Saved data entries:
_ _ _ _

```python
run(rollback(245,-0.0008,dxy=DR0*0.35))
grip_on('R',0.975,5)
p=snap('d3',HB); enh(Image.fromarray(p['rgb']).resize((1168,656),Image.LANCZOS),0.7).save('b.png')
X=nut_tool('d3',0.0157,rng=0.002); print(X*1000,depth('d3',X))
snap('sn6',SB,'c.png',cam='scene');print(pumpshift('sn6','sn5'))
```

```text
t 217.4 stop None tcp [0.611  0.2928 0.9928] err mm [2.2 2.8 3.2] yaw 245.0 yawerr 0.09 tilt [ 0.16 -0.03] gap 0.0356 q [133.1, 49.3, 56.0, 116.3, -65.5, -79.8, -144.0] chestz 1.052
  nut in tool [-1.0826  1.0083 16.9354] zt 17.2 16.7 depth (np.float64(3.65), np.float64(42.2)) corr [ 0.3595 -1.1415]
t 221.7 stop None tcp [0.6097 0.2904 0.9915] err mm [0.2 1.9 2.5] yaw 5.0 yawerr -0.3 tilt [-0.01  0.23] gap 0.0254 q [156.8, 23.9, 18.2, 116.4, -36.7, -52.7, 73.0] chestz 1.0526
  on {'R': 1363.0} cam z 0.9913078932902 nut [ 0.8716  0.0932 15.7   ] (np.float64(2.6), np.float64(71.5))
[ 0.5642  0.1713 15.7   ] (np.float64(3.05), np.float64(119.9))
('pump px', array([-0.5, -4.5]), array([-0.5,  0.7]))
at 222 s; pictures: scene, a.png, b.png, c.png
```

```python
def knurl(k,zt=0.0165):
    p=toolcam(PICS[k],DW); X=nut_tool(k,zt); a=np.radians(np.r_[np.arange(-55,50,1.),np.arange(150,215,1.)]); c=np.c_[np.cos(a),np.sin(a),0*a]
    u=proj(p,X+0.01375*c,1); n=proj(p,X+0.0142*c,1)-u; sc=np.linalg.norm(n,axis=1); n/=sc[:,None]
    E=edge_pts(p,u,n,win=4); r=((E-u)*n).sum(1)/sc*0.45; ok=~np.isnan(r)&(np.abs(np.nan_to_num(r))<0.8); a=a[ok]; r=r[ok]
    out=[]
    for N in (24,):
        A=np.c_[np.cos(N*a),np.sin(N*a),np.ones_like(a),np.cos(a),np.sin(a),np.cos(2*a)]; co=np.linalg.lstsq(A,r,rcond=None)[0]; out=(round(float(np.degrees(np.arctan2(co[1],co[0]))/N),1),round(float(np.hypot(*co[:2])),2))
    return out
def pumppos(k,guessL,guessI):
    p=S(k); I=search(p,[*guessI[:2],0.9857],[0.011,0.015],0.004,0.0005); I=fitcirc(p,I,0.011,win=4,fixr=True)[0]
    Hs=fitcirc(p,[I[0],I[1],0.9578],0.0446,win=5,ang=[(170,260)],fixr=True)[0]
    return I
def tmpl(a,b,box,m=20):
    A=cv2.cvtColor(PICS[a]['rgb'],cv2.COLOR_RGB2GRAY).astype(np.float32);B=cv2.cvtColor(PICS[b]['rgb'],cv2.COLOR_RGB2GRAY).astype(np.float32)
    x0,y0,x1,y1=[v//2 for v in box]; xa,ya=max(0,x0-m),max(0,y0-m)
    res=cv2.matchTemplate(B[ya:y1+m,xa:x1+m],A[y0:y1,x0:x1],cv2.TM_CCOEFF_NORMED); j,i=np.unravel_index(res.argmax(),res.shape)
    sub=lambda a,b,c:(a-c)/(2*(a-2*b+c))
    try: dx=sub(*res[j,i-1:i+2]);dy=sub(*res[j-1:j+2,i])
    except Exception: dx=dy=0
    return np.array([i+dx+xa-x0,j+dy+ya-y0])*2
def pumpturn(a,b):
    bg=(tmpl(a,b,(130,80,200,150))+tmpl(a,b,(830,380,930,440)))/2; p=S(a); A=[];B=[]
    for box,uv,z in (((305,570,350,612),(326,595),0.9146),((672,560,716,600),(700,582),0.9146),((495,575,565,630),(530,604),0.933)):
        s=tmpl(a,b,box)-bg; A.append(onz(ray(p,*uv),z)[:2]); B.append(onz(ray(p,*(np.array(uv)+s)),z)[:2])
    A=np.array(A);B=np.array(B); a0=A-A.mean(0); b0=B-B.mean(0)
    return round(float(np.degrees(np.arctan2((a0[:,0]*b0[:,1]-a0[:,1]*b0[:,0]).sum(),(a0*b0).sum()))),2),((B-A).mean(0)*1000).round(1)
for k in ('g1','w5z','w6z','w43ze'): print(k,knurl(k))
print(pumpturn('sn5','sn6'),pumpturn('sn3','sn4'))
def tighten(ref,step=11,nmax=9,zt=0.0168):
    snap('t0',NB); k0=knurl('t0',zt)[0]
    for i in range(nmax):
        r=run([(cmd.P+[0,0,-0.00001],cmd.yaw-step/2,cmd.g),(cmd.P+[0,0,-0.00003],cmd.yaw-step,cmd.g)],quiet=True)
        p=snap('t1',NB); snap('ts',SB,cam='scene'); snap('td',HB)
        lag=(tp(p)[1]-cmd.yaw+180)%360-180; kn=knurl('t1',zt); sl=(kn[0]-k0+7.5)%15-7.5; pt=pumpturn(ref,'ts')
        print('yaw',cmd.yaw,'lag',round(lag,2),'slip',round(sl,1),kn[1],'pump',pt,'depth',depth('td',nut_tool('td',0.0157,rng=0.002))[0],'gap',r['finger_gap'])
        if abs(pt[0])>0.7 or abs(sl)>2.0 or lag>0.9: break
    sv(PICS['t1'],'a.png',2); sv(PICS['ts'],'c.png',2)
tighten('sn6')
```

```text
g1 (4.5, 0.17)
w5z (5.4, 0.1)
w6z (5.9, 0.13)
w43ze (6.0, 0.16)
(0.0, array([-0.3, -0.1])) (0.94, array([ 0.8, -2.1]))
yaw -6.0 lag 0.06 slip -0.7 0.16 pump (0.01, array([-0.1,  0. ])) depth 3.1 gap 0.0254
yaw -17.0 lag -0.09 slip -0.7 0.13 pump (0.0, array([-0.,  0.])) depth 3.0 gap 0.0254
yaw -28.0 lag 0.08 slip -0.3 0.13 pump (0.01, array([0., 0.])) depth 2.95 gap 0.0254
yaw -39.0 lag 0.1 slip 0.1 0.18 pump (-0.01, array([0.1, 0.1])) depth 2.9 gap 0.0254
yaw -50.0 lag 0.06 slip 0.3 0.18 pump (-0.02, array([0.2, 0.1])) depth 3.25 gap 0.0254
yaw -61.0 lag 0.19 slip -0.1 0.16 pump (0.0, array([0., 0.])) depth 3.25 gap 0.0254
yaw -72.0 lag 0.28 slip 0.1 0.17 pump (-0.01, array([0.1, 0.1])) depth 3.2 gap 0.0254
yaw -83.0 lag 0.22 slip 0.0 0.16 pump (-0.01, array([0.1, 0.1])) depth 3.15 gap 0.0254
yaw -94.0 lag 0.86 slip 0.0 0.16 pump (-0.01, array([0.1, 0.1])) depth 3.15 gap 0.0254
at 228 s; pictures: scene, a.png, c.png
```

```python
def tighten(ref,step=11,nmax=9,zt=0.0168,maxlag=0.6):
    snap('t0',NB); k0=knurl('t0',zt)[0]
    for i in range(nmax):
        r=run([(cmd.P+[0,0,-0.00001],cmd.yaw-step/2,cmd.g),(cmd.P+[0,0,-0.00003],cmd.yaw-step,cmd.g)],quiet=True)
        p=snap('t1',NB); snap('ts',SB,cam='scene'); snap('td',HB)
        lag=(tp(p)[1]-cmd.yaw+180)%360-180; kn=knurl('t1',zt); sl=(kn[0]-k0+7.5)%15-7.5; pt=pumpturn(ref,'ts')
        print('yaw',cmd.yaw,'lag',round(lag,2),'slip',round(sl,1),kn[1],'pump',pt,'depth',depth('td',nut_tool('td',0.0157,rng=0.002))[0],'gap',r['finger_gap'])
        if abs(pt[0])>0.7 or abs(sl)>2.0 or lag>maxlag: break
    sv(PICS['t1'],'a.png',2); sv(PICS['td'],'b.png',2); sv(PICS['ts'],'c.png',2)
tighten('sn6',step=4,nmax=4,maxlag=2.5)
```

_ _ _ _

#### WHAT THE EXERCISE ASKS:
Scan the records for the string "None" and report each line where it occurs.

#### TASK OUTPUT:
t 217.4 stop None tcp [0.611  0.2928 0.9928] err mm [2.2 2.8 3.2] yaw 245.0 yawerr 0.09 tilt [ 0.16 -0.03] gap 0.0356 q [133.1, 49.3, 56.0, 116.3, -65.5, -79.8, -144.0] chestz 1.052
t 221.7 stop None tcp [0.6097 0.2904 0.9915] err mm [0.2 1.9 2.5] yaw 5.0 yawerr -0.3 tilt [-0.01  0.23] gap 0.0254 q [156.8, 23.9, 18.2, 116.4, -36.7, -52.7, 73.0] chestz 1.0526
    u=proj(p,X+0.01375*c,1); n=proj(p,X+0.0142*c,1)-u; sc=np.linalg.norm(n,axis=1); n/=sc[:,None]
        A=np.c_[np.cos(N*a),np.sin(N*a),np.ones_like(a),np.cos(a),np.sin(a),np.cos(2*a)]; co=np.linalg.lstsq(A,r,rcond=None)[0]; out=(round(float(np.degrees(np.arctan2(co[1],co[0]))/N),1),round(float(np.hypot(*co[:2])),2))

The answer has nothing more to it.